Program Participant

“By the Grace of God I Found This Place”

Katherine Marsh referred to it as “the Dad speech.” It was a frank talk with her father, who certainly wasn’t mincing words. He told her she was on the verge of prompting the state to take custody of her child.

 

“He sat me down,” she said. “He told me, ‘You’re doing it again. And if you keep it up, you’re going to lose Gabby.”

 

Marsh was 42, and in her past she had to give up her five-year-old son and two-year-old daughter because of her drug use. At present, those children are living with her ex-husband’s parents, who ended up adopting them. “I was going down that path again,” she said. “After my father talked to me, I cried for two days straight. Then, by the grace of God, I found this place.”

 

CHD’s Grace House, one of the few residential treatment programs designed for mothers in western Massachusetts, enabled her to get her life back together while living with her three-year-old daughter. “At the time, I didn’t even know Grace House existed,” she said.

 

Marsh had neurodevelopmental disorders growing up, including ADD and ADHD, and there were substance use problems in her family. Her father gained custody of her when she was eight years old because of her mother’s alcohol and cocaine use. By any standard, Marsh has experienced much trauma, with her husband passing away, a live-in boyfriend dying by suicide, and another boyfriend fatally overdosing.
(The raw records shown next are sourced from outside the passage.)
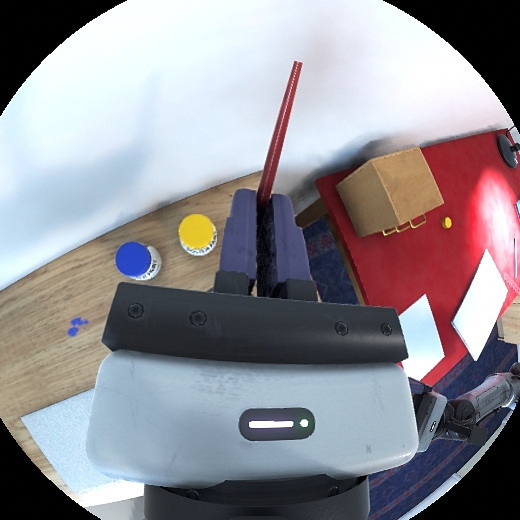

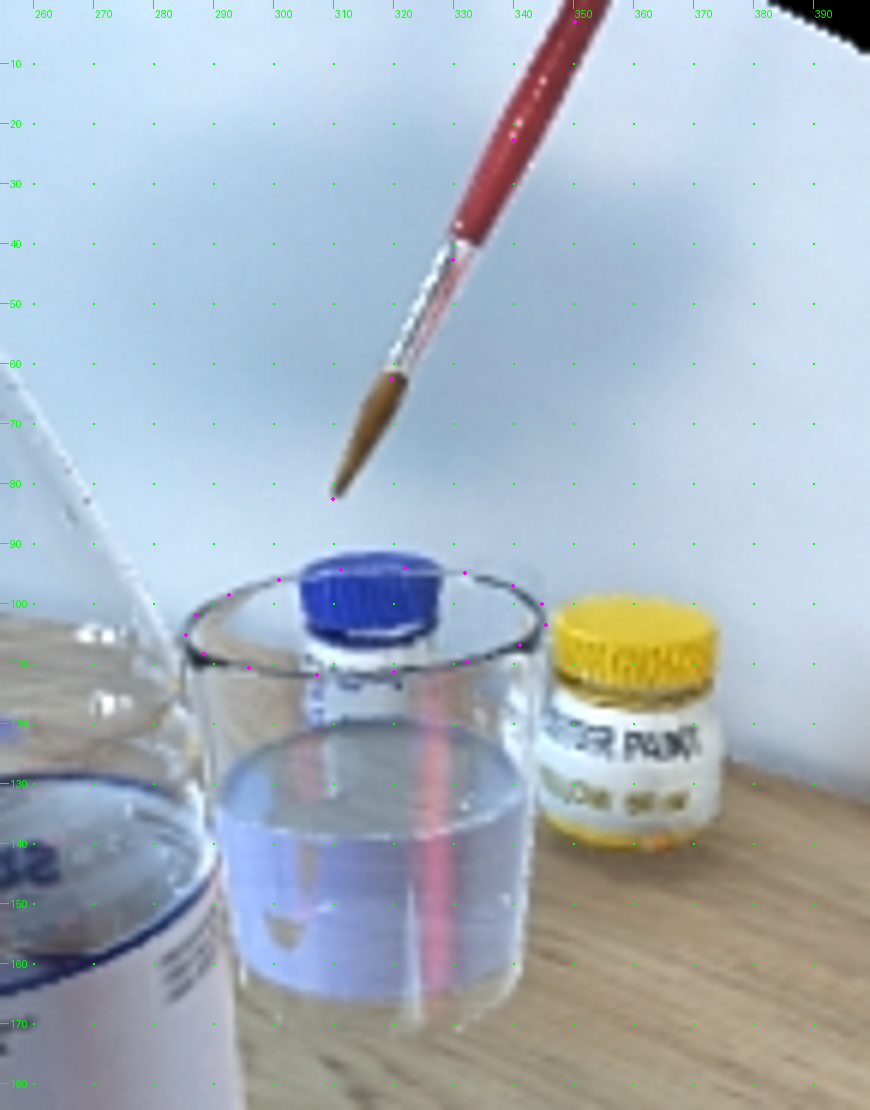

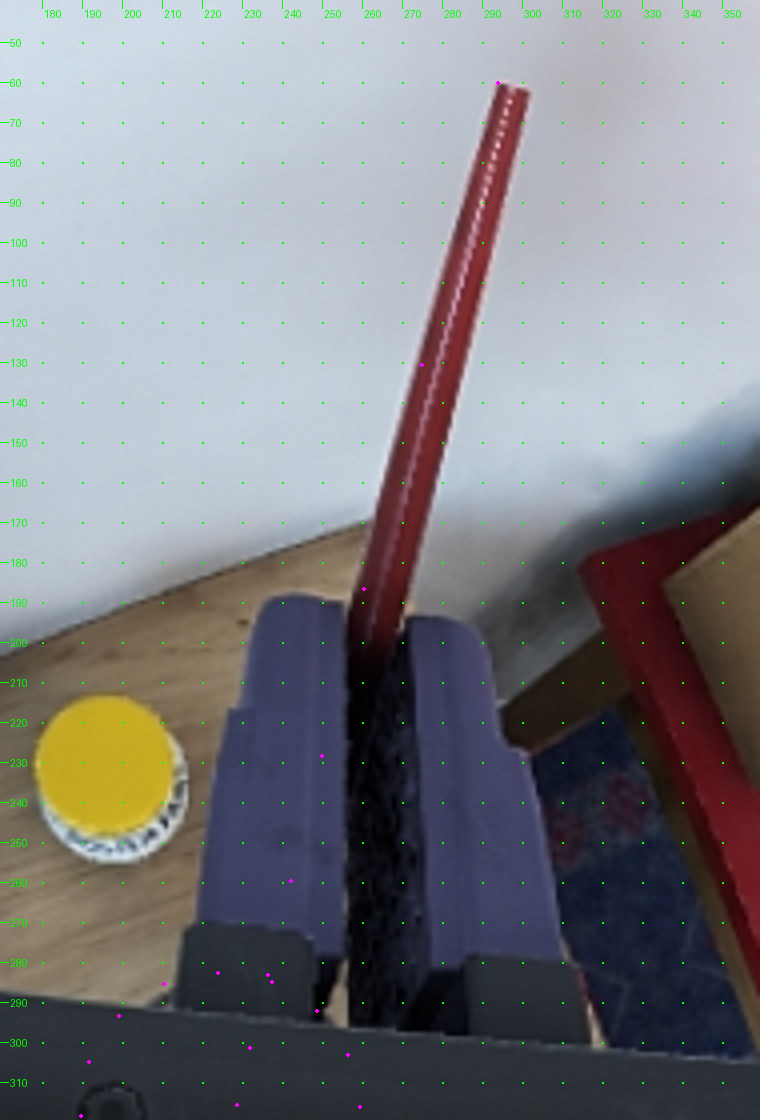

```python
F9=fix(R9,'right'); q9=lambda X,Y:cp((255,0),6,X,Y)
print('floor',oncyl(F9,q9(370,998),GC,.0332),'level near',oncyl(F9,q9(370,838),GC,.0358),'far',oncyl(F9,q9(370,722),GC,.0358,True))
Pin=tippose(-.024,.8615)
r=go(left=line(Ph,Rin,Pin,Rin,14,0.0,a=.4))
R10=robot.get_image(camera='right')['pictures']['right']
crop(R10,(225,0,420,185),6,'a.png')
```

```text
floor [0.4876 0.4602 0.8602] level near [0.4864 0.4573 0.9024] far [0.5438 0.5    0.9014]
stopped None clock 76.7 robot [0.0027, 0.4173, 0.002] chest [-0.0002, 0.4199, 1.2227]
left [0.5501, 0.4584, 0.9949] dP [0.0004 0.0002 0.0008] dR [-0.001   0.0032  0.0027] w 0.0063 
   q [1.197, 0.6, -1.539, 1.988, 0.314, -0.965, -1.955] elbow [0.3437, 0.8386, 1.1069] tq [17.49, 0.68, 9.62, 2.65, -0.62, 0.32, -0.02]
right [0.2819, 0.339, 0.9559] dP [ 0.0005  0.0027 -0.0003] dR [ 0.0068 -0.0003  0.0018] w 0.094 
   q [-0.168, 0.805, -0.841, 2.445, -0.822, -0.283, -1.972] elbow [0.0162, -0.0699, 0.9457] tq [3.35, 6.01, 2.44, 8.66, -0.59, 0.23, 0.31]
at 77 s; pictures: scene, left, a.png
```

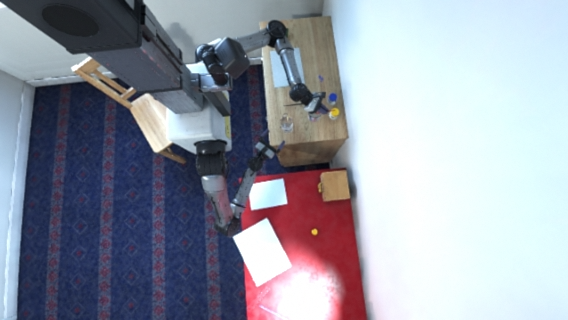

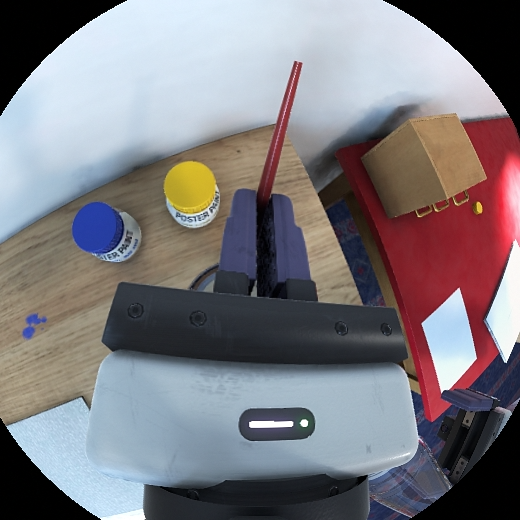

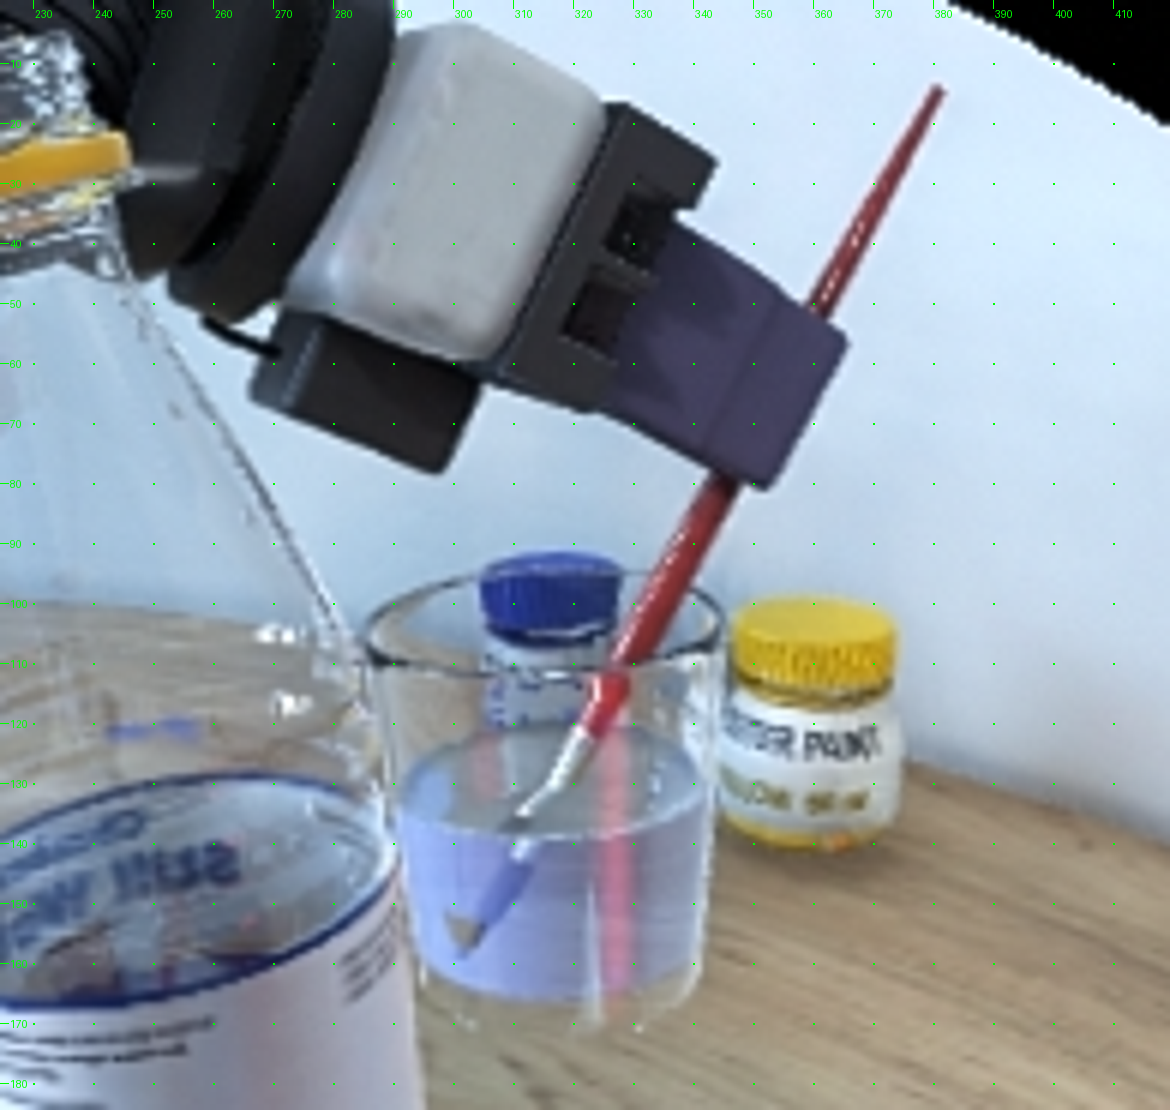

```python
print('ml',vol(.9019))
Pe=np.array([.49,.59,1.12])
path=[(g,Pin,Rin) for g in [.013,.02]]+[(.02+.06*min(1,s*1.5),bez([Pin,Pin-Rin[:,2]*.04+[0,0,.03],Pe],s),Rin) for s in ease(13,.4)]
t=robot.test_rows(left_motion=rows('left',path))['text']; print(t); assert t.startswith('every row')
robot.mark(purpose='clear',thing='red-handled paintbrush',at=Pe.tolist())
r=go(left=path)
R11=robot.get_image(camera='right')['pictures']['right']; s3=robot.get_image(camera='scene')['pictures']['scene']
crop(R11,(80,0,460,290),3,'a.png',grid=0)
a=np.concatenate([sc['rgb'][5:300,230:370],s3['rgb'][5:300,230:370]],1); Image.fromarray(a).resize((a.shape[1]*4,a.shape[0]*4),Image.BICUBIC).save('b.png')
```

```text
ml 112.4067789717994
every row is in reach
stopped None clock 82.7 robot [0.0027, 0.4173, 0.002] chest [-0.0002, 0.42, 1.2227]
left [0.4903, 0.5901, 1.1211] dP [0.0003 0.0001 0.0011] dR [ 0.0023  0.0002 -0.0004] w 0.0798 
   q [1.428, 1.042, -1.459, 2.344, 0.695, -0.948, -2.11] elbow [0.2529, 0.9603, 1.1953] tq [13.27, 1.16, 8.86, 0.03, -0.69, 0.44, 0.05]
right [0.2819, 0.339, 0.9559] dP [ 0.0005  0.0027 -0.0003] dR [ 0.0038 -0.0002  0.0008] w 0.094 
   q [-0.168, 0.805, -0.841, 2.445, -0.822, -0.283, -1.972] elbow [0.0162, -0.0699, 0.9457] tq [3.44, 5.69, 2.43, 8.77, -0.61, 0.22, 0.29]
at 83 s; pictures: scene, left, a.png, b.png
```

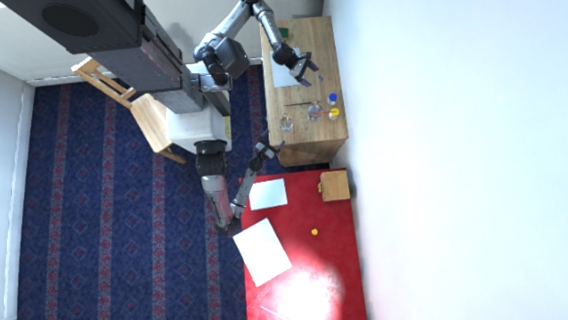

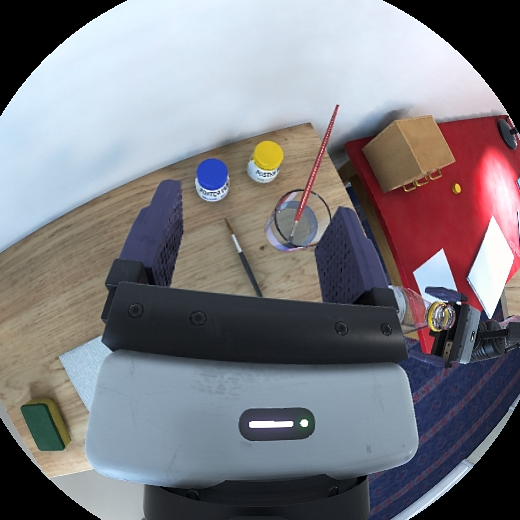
She had dabbled in drugs in adolescence, including LSD, ecstasy, and cocaine, but then a boyfriend turned her on to heroin. “I was hooked,” she said.

 

She did have stints of sobriety, including periods of four years, two years, and a year, but by the time her father had invited her and Gabby to live with him, “I was causing a tornado in my life,” she said.

 

However, at Grace House, while Gabby was in daycare on weekdays, Marsh could focus on her own mental health and sobriety during the day, and participate in such groups as Anger Management and Art Therapy—refreshing, compared to her experience at other agencies, which consisted of “nonstop programming” from 8:00 a.m. to 9:00 p.m.—“worksheets all day and not much else,” she said. “Plus, the staff at Grace House are really available. In other programs, you have to put a request in to talk to somebody, but here you can just knock on their door. If you need Liz [program director Elizabeth Finn], you can just go talk to her.” She also mentioned Grace House outings to local farmer’s markets, the library, and the beach at the Daughters of the American Revolution State Forest in Goshen, MA.

 

Marsh, who graduated from Grace House in August, is on the verge of getting her driver’s license back, and entering the Medical Billing and Coding program at Springfield Technical Community College. Her situation is a far cry from where she was when she heard the “dad speech.” But she’s glad she listened to her father. “I was in a downward spiral,” she said. “And when it starts spiraling, it spirals fast.”